別の例の場合、発現カセットがＡＡＶ構築物に含まれる場合、カセットは、ＡＡＶＩＴＲまたは第２の発現カセットと同じ向きである（例えば、発現カセットの転写は、ＡＡＶＩＴＲまたは第２の発現カセットの転写と同じ方向に進行する）か、反対の方向である（例えば、発現カセットの転写は、ＡＡＶＩＴＲまたは第２の発現カセットの転写と反対向き［例えば、遠位］に進行する）かいずれかであり得る。ＡＡＶＩＴＲは指向的である。例えば、図１（上段）に例示される５’ＩＴＲを含むＡＡＶ構築物は、ＨｅｘＡ発現カセットと同じ向きである。別の例において、図１（下段）に例示される５’ＩＴＲを含むＡＡＶ構築物は、ＨｅｘＡ発現カセットと反対向きである。

証拠の大部分は、バイシストロニック発現構築物が、シストロンを１つだけ含有する発現系と比較して最適な発現レベルをしばしば実現しないことを示唆している。
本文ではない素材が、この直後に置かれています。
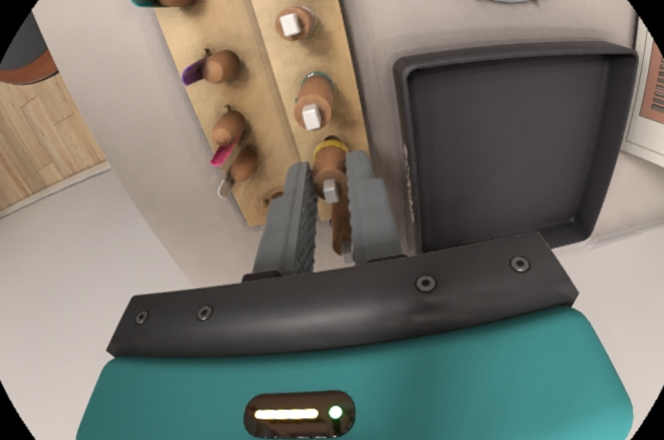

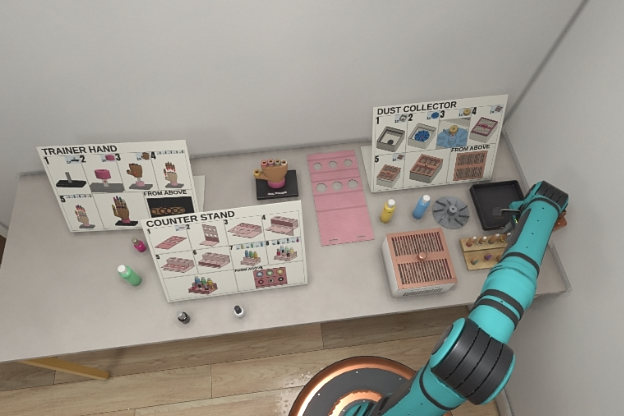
２つ以上のプロモーターエレメントを含むバイシストロニック発現構築物により実現される標準以下の発現レベルの示唆される原因のうちの１つは、プロモーター干渉の現象である（例えば、Curtin JA, Dane AP, Swanson A, Alexander IE, Ginn SL. Bidirectional promoter interference between two widely used internal heterologous promoters in a late-generation lentiviral construct. Gene Ther. 2008 Mar;15(5):384-90；および、Martin-Duque P, Jezzard S, Kaftansis L, Vassaux G. Direct comparison of the insulating properties of two genetic elements in an adenoviral vector containing two different expression cassettes. Hum Gene Ther. 2004 Oct;15(10):995-1002を参照のこと；両方の参照は、プロモーター干渉現象の開示のために参照により本明細書に組み込まれる）。プロモーター干渉の問題を解決するために様々な戦略、例えば、内部リボソーム進入部位によって分離されている複数のコード核酸配列の転写を駆動するプロモーターを１つだけ含むバイシストロニック発現構築物を作製することによる、または専用のプロモーターを含むシストロンを転写絶縁エレメントで分離することによる、が提案されてきた。プロモーター干渉を解決するために提案された全ての戦略は、しかしながら、独自の一組の問題で悩まされる。例えば、複数のシストロンを単一プロモーターで駆動する発現は、シストロンの一様でない発現レベルを通常もたらす。さらに、一部のプロモーターは、効率的に分離され得ず、分離エレメントは、一部の遺伝子運搬ベクター、例えば、一部のレトロウイルスベクターに適合しない。

一部の実施形態において、転写絶縁エレメントを使用せずに第１のプロモーターによって駆動される第１のコード核酸配列および第２のプロモーターによって駆動される第２のコード核酸配列の効果的な発現を可能にするバイシストロニック発現構築物が、提供される。そのようなバイシストロニック発現構築物の様々な構成、例えば、イントロンを含む第１の発現カセットおよびイントロンを含む第２の発現カセットを保有する発現構築物が、本明細書に提供され、ここで第１の発現カセットおよび第２の発現カセットは、第１の発現カセットおよび第２の発現カセットに隣接するＡＡＶＩＴＲに近位に設置される別々のプロモーターの制御下にある。一部の実施形態において、第１の発現カセットおよび第２の発現カセットは、双方向性プロモーターによって作動可能に連結されており、ＡＡＶＩＴＲに隣接している。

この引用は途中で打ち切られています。